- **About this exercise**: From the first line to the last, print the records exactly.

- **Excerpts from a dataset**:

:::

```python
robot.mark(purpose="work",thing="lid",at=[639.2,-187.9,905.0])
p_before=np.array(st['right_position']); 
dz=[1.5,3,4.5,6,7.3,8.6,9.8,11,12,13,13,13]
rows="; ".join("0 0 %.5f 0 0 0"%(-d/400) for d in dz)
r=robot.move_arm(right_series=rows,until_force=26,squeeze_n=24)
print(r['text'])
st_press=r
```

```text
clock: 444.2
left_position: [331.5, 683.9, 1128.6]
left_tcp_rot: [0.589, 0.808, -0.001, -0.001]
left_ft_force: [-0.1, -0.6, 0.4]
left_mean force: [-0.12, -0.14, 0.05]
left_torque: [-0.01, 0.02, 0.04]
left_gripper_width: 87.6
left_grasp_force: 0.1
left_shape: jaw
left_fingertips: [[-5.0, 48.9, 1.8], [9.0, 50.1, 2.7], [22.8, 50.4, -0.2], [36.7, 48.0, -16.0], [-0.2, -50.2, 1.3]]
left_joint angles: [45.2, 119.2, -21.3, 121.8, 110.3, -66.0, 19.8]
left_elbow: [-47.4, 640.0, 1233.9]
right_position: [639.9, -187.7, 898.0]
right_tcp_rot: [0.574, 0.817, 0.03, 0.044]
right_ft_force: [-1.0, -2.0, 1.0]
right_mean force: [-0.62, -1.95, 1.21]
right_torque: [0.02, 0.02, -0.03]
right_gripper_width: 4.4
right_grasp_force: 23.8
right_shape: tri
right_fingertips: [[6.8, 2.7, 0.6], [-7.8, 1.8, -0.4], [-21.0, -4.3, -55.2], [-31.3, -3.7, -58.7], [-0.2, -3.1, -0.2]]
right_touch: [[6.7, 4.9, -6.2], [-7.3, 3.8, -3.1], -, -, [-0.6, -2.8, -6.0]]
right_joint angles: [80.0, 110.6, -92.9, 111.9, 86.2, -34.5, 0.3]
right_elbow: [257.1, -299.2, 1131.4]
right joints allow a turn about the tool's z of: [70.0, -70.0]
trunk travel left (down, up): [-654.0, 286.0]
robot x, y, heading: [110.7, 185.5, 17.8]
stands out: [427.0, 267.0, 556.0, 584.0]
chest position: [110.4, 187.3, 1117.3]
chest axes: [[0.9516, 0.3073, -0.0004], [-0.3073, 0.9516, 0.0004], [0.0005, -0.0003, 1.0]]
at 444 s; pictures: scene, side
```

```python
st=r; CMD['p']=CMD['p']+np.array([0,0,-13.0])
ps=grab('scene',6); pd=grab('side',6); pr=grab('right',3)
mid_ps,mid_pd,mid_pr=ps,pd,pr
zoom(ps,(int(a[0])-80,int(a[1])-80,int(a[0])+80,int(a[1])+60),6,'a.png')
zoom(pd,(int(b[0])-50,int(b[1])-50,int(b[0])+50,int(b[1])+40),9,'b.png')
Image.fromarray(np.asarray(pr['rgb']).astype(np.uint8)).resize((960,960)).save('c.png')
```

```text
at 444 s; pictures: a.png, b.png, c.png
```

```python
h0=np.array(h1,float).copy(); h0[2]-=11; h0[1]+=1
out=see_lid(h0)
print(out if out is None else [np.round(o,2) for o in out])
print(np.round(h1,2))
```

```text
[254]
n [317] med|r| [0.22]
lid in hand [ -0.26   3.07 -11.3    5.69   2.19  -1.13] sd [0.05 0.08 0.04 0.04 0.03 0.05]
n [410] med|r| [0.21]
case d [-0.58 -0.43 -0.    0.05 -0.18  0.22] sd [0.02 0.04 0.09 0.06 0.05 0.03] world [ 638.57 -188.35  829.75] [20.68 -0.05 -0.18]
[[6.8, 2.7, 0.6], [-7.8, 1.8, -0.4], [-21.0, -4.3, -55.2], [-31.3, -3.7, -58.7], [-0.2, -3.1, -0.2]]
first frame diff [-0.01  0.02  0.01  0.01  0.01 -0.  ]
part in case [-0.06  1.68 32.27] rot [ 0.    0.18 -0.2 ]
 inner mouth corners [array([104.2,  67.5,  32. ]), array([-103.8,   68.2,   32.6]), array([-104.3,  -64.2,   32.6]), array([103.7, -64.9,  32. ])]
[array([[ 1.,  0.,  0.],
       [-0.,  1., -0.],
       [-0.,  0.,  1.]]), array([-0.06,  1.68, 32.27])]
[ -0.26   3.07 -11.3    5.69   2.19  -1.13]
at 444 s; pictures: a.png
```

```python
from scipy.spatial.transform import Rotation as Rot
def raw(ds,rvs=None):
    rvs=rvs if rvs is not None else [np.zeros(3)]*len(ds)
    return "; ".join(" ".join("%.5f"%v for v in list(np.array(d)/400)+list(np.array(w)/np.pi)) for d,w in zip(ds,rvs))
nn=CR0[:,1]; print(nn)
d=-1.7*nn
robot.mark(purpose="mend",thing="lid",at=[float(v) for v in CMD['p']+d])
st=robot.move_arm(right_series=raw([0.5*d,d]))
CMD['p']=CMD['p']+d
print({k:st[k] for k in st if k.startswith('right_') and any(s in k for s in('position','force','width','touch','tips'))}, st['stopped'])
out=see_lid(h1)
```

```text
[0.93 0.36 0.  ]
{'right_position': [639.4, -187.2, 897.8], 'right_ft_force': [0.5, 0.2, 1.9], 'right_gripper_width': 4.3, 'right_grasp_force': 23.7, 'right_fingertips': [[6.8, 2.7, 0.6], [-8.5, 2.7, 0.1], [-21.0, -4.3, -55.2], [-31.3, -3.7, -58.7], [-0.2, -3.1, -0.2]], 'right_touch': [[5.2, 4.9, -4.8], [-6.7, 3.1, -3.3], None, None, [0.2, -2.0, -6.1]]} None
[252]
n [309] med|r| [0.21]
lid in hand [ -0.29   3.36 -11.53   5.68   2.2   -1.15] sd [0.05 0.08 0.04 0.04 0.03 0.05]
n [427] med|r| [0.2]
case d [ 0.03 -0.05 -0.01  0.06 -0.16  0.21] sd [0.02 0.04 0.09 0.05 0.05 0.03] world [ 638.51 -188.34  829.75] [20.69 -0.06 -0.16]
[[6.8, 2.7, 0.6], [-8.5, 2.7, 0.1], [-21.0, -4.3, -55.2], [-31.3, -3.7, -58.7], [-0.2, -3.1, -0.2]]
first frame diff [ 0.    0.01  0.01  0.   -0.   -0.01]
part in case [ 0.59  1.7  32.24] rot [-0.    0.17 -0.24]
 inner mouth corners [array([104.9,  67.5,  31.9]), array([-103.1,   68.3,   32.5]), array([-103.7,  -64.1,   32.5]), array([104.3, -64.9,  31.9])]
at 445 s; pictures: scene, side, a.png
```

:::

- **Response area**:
```python
robot.mark(purpose="work",thing="lid",at=[639.2,-187.9,905.0])
p_before=np.array(st['right_position']); 
dz=[1.5,3,4.5,6,7.3,8.6,9.8,11,12,13,13,13]
rows="; ".join("0 0 %.5f 0 0 0"%(-d/400) for d in dz)
r=robot.move_arm(right_series=rows,until_force=26,squeeze_n=24)
print(r['text'])
st_press=r
```

```text
clock: 444.2
left_position: [331.5, 683.9, 1128.6]
left_tcp_rot: [0.589, 0.808, -0.001, -0.001]
left_ft_force: [-0.1, -0.6, 0.4]
left_mean force: [-0.12, -0.14, 0.05]
left_torque: [-0.01, 0.02, 0.04]
left_gripper_width: 87.6
left_grasp_force: 0.1
left_shape: jaw
left_fingertips: [[-5.0, 48.9, 1.8], [9.0, 50.1, 2.7], [22.8, 50.4, -0.2], [36.7, 48.0, -16.0], [-0.2, -50.2, 1.3]]
left_joint angles: [45.2, 119.2, -21.3, 121.8, 110.3, -66.0, 19.8]
left_elbow: [-47.4, 640.0, 1233.9]
right_position: [639.9, -187.7, 898.0]
right_tcp_rot: [0.574, 0.817, 0.03, 0.044]
right_ft_force: [-1.0, -2.0, 1.0]
right_mean force: [-0.62, -1.95, 1.21]
right_torque: [0.02, 0.02, -0.03]
right_gripper_width: 4.4
right_grasp_force: 23.8
right_shape: tri
right_fingertips: [[6.8, 2.7, 0.6], [-7.8, 1.8, -0.4], [-21.0, -4.3, -55.2], [-31.3, -3.7, -58.7], [-0.2, -3.1, -0.2]]
right_touch: [[6.7, 4.9, -6.2], [-7.3, 3.8, -3.1], -, -, [-0.6, -2.8, -6.0]]
right_joint angles: [80.0, 110.6, -92.9, 111.9, 86.2, -34.5, 0.3]
right_elbow: [257.1, -299.2, 1131.4]
right joints allow a turn about the tool's z of: [70.0, -70.0]
trunk travel left (down, up): [-654.0, 286.0]
robot x, y, heading: [110.7, 185.5, 17.8]
stands out: [427.0, 267.0, 556.0, 584.0]
chest position: [110.4, 187.3, 1117.3]
chest axes: [[0.9516, 0.3073, -0.0004], [-0.3073, 0.9516, 0.0004], [0.0005, -0.0003, 1.0]]
at 444 s; pictures: scene, side
```

```python
st=r; CMD['p']=CMD['p']+np.array([0,0,-13.0])
ps=grab('scene',6); pd=grab('side',6); pr=grab('right',3)
mid_ps,mid_pd,mid_pr=ps,pd,pr
zoom(ps,(int(a[0])-80,int(a[1])-80,int(a[0])+80,int(a[1])+60),6,'a.png')
zoom(pd,(int(b[0])-50,int(b[1])-50,int(b[0])+50,int(b[1])+40),9,'b.png')
Image.fromarray(np.asarray(pr['rgb']).astype(np.uint8)).resize((960,960)).save('c.png')
```

```text
at 444 s; pictures: a.png, b.png, c.png
```

```python
h0=np.array(h1,float).copy(); h0[2]-=11; h0[1]+=1
out=see_lid(h0)
print(out if out is None else [np.round(o,2) for o in out])
print(np.round(h1,2))
```

```text
[254]
n [317] med|r| [0.22]
lid in hand [ -0.26   3.07 -11.3    5.69   2.19  -1.13] sd [0.05 0.08 0.04 0.04 0.03 0.05]
n [410] med|r| [0.21]
case d [-0.58 -0.43 -0.    0.05 -0.18  0.22] sd [0.02 0.04 0.09 0.06 0.05 0.03] world [ 638.57 -188.35  829.75] [20.68 -0.05 -0.18]
[[6.8, 2.7, 0.6], [-7.8, 1.8, -0.4], [-21.0, -4.3, -55.2], [-31.3, -3.7, -58.7], [-0.2, -3.1, -0.2]]
first frame diff [-0.01  0.02  0.01  0.01  0.01 -0.  ]
part in case [-0.06  1.68 32.27] rot [ 0.    0.18 -0.2 ]
 inner mouth corners [array([104.2,  67.5,  32. ]), array([-103.8,   68.2,   32.6]), array([-104.3,  -64.2,   32.6]), array([103.7, -64.9,  32. ])]
[array([[ 1.,  0.,  0.],
       [-0.,  1., -0.],
       [-0.,  0.,  1.]]), array([-0.06,  1.68, 32.27])]
[ -0.26   3.07 -11.3    5.69   2.19  -1.13]
at 444 s; pictures: a.png
```

```python
from scipy.spatial.transform import Rotation as Rot
def raw(ds,rvs=None):
    rvs=rvs if rvs is not None else [np.zeros(3)]*len(ds)
    return "; ".join(" ".join("%.5f"%v for v in list(np.array(d)/400)+list(np.array(w)/np.pi)) for d,w in zip(ds,rvs))
nn=CR0[:,1]; print(nn)
d=-1.7*nn
robot.mark(purpose="mend",thing="lid",at=[float(v) for v in CMD['p']+d])
st=robot.move_arm(right_series=raw([0.5*d,d]))
CMD['p']=CMD['p']+d
print({k:st[k] for k in st if k.startswith('right_') and any(s in k for s in('position','force','width','touch','tips'))}, st['stopped'])
out=see_lid(h1)
```

```text
[0.93 0.36 0.  ]
{'right_position': [639.4, -187.2, 897.8], 'right_ft_force': [0.5, 0.2, 1.9], 'right_gripper_width': 4.3, 'right_grasp_force': 23.7, 'right_fingertips': [[6.8, 2.7, 0.6], [-8.5, 2.7, 0.1], [-21.0, -4.3, -55.2], [-31.3, -3.7, -58.7], [-0.2, -3.1, -0.2]], 'right_touch': [[5.2, 4.9, -4.8], [-6.7, 3.1, -3.3], None, None, [0.2, -2.0, -6.1]]} None
[252]
n [309] med|r| [0.21]
lid in hand [ -0.29   3.36 -11.53   5.68   2.2   -1.15] sd [0.05 0.08 0.04 0.04 0.03 0.05]
n [427] med|r| [0.2]
case d [ 0.03 -0.05 -0.01  0.06 -0.16  0.21] sd [0.02 0.04 0.09 0.05 0.05 0.03] world [ 638.51 -188.34  829.75] [20.69 -0.06 -0.16]
[[6.8, 2.7, 0.6], [-8.5, 2.7, 0.1], [-21.0, -4.3, -55.2], [-31.3, -3.7, -58.7], [-0.2, -3.1, -0.2]]
first frame diff [ 0.    0.01  0.01  0.   -0.   -0.01]
part in case [ 0.59  1.7  32.24] rot [-0.    0.17 -0.24]
 inner mouth corners [array([104.9,  67.5,  31.9]), array([-103.1,   68.3,   32.5]), array([-103.7,  -64.1,   32.5]), array([104.3, -64.9,  31.9])]
at 445 s; pictures: scene, side, a.png
```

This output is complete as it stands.